Given all this what should fixed income investors do? According to Rathbones fixed income manager Bryn Jones taking duration down a notch is the order of the day.
“The divergence between the US and UK on one hand and mainland Europe and China on the other reminds me of the old Levis advert with two horses pulling a pair of jeans in opposite directions,” he said. “In that case the jeans do not split however it’s a fallacy and the jeans will rip apart in reality,” he added.
“This is potentially very dangerous for fixed income markets so we are reducing duration in our portfolios,” Jones continued. “We are cutting back on long-dated Gilts and putting them into T-bills and floating rate notes,” he added.
Jones said that he considers the Gilt market very overpriced relative to the risk around at the moment with T- bills a better option. He is also reducing exposure to non-UK banks and placing a greater emphasis on in-house credit research to help him tackle the markets. “You need to be sure that you only buy assets which you can hold a long time if you have to due to the lack of liquidity in markets,” Jones noted.
He is not the only one who sees FRN’s as a good way for investors to add protection to portfolios. Last week M&G Investments announced the launch of a new fund specifically targeting a high exposure to FRN’s as a hedge against rising interest rates in the US and UK.

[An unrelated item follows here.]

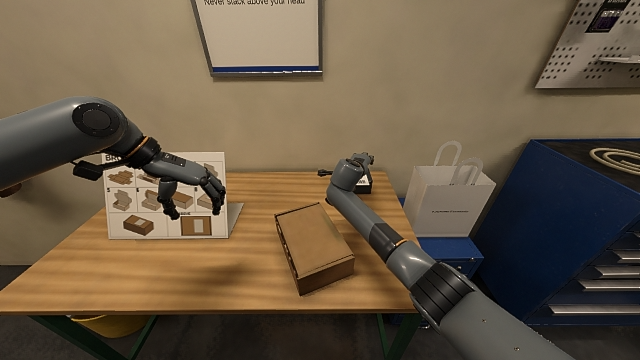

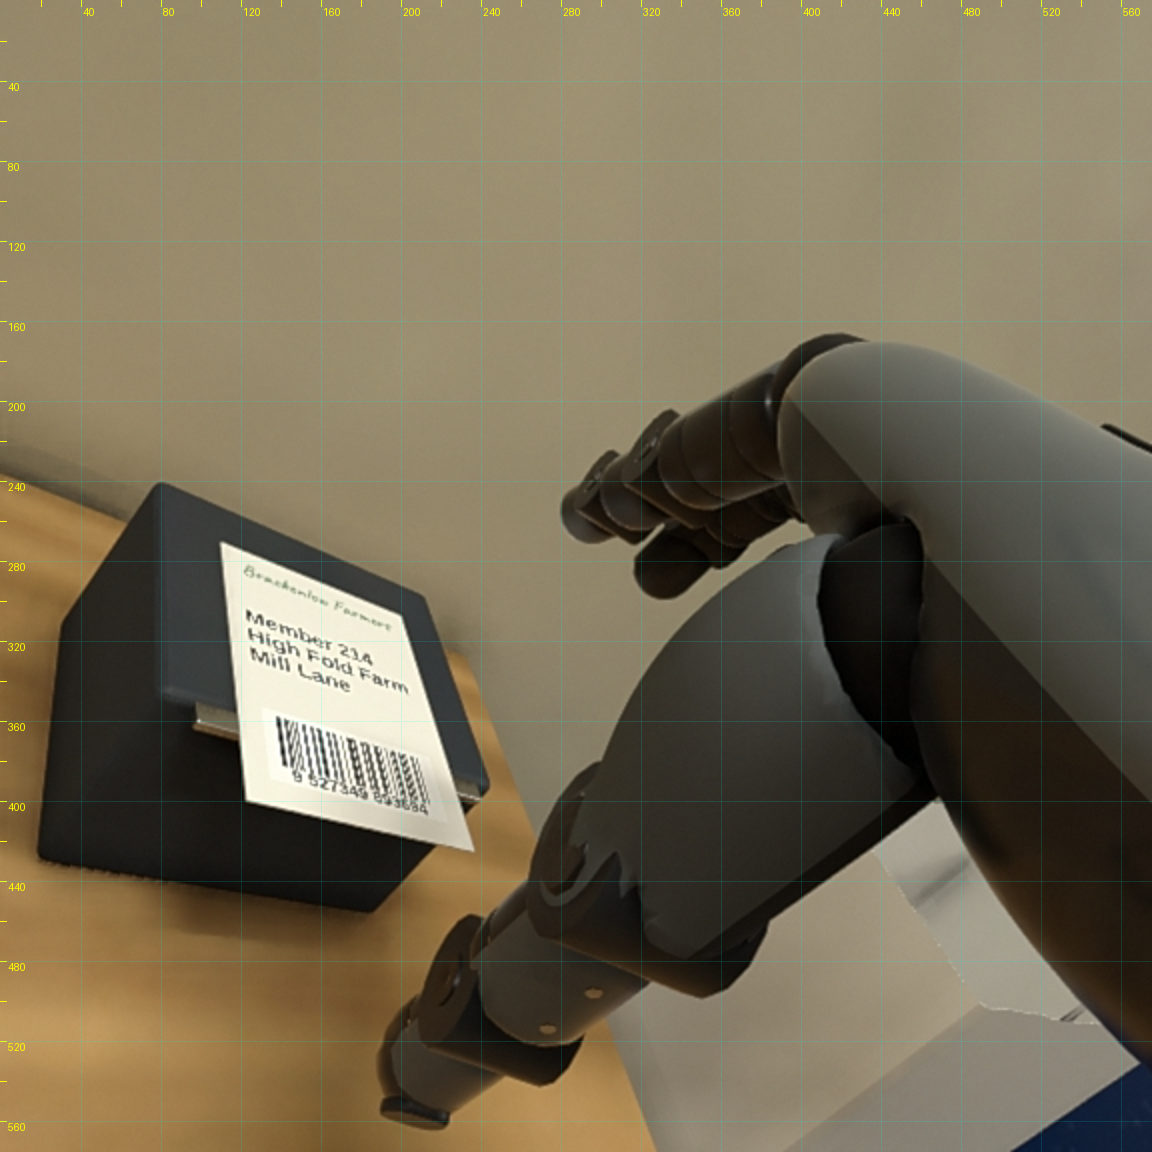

J.P. Morgan Asset Management’s global market strategist Kerry Craig describes the present conditions in world fixed income markets as ‘fear and loathing.’ In reference to the Hunter S Thomson novel.
“In the book, nothing is as it seems, which has odd parallels with how the bond market has performed this year, going against many investors’ expectations,” Craig said. “[There is] fear over what might happen to the bond market if yields on government bonds continue to decline in the face of stronger economies in both the UK and US, and investors loathing that they may have missed out on this seemingly unexpected rally,” he added.